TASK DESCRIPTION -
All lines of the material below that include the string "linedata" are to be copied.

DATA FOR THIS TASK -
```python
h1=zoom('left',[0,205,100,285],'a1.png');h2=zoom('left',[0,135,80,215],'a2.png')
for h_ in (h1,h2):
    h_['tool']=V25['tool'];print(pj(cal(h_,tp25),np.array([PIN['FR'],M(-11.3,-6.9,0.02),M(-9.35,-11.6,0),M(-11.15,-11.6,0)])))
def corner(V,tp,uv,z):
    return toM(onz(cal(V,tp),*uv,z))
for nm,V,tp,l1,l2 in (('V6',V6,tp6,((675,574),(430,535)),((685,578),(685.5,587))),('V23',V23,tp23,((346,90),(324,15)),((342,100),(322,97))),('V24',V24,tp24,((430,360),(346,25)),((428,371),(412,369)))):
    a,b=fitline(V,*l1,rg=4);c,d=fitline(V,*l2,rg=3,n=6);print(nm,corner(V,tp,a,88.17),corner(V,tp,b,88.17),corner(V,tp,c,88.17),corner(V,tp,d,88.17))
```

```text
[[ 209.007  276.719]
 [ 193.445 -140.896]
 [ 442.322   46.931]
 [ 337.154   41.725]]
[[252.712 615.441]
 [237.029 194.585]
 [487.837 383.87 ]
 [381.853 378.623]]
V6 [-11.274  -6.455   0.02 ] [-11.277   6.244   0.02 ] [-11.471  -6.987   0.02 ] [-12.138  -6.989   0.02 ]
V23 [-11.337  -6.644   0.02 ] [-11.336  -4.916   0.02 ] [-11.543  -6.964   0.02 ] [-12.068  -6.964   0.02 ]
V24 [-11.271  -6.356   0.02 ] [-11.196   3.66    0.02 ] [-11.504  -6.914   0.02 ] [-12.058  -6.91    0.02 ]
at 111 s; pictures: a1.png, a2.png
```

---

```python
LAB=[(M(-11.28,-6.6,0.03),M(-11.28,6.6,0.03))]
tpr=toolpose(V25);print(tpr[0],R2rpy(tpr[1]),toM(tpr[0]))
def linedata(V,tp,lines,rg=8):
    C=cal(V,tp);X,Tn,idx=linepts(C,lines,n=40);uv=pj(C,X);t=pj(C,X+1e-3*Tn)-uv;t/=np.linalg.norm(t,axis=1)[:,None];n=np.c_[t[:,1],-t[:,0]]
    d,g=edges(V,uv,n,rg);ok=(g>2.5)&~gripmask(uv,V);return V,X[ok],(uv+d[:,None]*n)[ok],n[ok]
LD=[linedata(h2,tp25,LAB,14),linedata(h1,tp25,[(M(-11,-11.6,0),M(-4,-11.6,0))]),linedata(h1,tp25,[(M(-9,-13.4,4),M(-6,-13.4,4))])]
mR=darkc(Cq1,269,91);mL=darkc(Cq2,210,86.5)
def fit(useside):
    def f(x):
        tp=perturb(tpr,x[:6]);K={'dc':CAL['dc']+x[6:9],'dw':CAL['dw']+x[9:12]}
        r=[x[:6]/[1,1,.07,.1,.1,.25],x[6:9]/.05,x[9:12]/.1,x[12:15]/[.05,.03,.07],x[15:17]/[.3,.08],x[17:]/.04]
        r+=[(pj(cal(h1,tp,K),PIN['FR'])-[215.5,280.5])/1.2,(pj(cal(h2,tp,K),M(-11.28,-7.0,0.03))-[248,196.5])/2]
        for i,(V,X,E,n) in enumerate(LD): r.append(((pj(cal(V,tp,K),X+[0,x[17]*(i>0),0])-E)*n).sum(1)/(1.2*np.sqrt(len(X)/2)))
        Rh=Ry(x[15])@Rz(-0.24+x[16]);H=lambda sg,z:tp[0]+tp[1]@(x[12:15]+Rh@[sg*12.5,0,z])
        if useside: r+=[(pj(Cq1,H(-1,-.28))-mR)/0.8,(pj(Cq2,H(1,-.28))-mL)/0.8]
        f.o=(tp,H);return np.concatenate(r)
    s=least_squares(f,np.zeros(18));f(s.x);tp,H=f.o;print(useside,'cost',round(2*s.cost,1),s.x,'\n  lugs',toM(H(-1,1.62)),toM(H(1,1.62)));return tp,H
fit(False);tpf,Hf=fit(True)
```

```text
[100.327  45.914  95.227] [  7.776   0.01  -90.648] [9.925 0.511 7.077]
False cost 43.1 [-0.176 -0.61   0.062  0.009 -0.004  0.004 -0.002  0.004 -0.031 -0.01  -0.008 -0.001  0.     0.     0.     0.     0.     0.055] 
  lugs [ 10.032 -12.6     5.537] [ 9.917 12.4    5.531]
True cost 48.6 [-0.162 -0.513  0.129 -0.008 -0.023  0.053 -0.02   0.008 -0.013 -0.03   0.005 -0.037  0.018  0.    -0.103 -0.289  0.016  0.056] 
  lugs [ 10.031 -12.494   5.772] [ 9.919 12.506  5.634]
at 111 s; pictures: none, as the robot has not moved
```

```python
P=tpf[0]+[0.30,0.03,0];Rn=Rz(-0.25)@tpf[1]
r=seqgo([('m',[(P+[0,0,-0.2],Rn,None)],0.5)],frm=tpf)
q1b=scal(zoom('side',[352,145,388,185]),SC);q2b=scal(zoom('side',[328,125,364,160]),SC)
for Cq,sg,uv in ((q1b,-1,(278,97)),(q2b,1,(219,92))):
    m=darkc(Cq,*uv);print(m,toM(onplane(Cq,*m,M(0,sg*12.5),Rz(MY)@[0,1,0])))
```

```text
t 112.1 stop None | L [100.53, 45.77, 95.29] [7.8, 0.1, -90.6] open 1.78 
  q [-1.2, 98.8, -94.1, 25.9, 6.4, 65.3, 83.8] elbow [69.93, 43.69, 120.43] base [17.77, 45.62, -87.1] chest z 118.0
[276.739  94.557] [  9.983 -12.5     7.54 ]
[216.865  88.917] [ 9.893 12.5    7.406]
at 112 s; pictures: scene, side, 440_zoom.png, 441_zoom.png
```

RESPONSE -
def linedata(V,tp,lines,rg=8):
LD=[linedata(h2,tp25,LAB,14),linedata(h1,tp25,[(M(-11,-11.6,0),M(-4,-11.6,0))]),linedata(h1,tp25,[(M(-9,-13.4,4),M(-6,-13.4,4))])]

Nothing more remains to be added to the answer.